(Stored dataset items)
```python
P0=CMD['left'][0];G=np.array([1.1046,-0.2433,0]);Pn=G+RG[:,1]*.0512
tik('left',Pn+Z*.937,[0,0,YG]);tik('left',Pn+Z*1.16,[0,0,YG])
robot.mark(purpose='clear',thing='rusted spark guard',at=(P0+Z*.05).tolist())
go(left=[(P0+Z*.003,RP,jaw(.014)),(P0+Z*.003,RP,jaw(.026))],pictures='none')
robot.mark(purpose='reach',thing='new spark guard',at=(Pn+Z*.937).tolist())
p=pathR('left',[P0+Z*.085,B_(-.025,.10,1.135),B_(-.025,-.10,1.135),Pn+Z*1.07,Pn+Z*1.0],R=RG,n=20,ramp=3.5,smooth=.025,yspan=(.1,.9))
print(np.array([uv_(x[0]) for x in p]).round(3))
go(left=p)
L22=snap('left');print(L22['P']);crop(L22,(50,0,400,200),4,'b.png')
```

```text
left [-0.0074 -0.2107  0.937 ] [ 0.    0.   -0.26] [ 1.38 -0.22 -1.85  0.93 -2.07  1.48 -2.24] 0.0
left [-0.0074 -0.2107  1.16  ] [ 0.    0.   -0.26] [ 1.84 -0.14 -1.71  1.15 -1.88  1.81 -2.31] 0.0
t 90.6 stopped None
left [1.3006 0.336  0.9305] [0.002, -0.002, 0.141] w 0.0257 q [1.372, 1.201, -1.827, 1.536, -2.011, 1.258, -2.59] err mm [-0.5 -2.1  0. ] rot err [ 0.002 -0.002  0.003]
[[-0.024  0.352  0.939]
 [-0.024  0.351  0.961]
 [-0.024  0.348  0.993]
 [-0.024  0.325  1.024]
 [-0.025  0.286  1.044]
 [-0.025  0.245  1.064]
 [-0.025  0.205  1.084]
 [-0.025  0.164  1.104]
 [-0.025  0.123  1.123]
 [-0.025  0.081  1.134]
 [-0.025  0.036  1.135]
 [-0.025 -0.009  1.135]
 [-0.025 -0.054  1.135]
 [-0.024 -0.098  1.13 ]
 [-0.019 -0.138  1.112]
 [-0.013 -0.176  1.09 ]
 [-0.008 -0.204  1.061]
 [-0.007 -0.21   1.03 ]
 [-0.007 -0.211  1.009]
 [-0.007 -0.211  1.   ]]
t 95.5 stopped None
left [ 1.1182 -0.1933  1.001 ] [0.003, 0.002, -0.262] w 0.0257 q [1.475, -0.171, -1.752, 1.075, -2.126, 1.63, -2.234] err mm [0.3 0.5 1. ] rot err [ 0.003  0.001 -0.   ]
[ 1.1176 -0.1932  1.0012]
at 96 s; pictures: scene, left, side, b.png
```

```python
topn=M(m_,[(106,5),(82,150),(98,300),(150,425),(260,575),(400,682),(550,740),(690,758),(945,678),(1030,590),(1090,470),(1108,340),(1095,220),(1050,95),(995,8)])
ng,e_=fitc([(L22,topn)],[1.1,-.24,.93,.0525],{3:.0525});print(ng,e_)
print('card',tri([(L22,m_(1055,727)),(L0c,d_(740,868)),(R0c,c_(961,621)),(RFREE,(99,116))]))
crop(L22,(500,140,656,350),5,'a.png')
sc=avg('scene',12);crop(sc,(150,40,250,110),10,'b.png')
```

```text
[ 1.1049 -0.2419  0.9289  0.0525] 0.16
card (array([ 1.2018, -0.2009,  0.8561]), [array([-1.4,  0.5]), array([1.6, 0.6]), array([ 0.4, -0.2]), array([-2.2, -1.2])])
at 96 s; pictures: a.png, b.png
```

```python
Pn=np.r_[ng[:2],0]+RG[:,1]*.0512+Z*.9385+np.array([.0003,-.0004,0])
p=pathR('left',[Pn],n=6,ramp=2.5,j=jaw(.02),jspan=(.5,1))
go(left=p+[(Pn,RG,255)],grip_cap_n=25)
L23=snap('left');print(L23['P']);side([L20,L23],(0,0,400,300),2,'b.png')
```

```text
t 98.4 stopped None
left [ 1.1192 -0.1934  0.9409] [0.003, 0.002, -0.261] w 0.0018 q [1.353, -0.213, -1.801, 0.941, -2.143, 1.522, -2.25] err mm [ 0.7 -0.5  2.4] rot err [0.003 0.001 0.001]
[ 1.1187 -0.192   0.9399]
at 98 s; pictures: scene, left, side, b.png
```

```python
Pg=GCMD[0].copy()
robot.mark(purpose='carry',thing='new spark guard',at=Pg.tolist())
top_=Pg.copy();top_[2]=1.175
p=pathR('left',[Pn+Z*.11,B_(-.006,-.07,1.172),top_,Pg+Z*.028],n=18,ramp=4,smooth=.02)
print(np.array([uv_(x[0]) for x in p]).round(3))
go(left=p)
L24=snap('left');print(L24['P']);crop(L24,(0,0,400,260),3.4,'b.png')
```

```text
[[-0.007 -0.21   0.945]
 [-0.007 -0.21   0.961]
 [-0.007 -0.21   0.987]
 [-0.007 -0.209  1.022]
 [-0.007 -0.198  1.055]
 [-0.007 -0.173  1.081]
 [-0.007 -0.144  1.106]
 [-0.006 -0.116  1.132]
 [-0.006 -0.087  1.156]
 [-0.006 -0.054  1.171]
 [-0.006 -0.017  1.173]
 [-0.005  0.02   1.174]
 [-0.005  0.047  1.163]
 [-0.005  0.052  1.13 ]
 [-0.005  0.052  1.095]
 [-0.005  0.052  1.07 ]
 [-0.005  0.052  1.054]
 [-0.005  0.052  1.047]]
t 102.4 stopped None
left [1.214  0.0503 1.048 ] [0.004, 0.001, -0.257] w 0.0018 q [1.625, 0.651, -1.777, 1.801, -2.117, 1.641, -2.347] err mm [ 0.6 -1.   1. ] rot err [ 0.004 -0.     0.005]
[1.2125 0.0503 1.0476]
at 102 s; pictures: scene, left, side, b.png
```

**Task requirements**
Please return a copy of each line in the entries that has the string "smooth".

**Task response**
p=pathR('left',[P0+Z*.085,B_(-.025,.10,1.135),B_(-.025,-.10,1.135),Pn+Z*1.07,Pn+Z*1.0],R=RG,n=20,ramp=3.5,smooth=.025,yspan=(.1,.9))
p=pathR('left',[Pn+Z*.11,B_(-.006,-.07,1.172),top_,Pg+Z*.028],n=18,ramp=4,smooth=.02)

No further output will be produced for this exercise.